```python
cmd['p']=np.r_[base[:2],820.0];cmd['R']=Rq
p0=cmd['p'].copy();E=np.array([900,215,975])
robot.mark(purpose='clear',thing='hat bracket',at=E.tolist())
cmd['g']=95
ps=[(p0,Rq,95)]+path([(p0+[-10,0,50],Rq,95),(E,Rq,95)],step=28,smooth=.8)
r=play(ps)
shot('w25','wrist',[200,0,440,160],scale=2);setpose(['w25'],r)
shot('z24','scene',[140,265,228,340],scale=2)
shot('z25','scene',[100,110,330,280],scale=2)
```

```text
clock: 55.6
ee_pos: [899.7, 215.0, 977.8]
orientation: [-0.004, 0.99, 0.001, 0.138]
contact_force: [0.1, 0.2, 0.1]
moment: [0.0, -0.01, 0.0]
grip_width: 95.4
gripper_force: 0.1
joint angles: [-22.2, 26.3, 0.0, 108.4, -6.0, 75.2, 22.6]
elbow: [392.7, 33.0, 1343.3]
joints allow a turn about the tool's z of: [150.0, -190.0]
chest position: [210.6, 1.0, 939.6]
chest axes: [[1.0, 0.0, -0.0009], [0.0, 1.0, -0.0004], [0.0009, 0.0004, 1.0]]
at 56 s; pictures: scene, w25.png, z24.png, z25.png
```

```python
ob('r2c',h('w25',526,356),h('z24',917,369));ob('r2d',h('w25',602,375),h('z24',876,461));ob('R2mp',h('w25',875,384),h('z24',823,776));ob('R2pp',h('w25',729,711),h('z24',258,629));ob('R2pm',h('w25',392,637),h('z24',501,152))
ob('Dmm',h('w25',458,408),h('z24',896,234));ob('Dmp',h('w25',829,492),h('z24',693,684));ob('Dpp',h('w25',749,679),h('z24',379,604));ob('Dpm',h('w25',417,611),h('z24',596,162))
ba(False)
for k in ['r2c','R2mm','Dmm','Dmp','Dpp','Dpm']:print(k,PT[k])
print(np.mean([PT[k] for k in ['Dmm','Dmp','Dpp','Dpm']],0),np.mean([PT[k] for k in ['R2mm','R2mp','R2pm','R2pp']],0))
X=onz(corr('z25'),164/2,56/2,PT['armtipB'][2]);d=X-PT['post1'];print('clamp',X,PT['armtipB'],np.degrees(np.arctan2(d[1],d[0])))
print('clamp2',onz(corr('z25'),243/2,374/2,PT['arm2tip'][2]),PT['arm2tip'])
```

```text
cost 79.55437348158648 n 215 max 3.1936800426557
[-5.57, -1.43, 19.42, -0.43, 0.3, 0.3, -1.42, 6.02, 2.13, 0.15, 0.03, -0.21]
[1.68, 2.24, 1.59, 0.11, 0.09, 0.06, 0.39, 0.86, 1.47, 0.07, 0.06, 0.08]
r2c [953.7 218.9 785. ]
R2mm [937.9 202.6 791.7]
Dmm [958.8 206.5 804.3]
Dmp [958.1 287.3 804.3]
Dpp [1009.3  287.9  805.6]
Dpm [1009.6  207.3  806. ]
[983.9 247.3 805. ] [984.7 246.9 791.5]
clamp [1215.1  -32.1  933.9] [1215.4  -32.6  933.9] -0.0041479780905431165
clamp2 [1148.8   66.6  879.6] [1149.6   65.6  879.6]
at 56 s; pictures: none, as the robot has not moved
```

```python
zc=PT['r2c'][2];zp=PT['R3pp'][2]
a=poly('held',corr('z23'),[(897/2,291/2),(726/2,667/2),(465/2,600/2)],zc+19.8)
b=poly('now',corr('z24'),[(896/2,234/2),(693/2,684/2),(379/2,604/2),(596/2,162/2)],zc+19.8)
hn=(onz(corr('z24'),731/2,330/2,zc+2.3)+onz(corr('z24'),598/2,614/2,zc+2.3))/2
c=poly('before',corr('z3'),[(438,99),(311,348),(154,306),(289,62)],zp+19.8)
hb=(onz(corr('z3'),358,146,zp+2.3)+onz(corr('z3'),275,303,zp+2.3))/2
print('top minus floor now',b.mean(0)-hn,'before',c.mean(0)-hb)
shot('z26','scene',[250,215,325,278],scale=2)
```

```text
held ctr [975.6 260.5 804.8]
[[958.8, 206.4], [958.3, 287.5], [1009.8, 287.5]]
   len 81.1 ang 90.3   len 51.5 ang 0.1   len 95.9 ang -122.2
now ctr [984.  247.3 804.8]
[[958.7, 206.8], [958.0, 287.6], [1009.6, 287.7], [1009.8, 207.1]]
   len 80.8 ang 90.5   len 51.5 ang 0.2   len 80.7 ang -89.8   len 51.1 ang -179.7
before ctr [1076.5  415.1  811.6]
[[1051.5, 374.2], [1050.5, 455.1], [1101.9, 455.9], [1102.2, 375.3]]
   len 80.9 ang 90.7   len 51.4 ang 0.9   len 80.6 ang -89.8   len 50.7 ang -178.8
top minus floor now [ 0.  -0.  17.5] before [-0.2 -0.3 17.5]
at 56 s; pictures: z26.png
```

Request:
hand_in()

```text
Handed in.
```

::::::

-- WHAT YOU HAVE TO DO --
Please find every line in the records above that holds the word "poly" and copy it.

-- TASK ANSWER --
a=poly('held',corr('z23'),[(897/2,291/2),(726/2,667/2),(465/2,600/2)],zc+19.8)
b=poly('now',corr('z24'),[(896/2,234/2),(693/2,684/2),(379/2,604/2),(596/2,162/2)],zc+19.8)
c=poly('before',corr('z3'),[(438,99),(311,348),(154,306),(289,62)],zp+19.8)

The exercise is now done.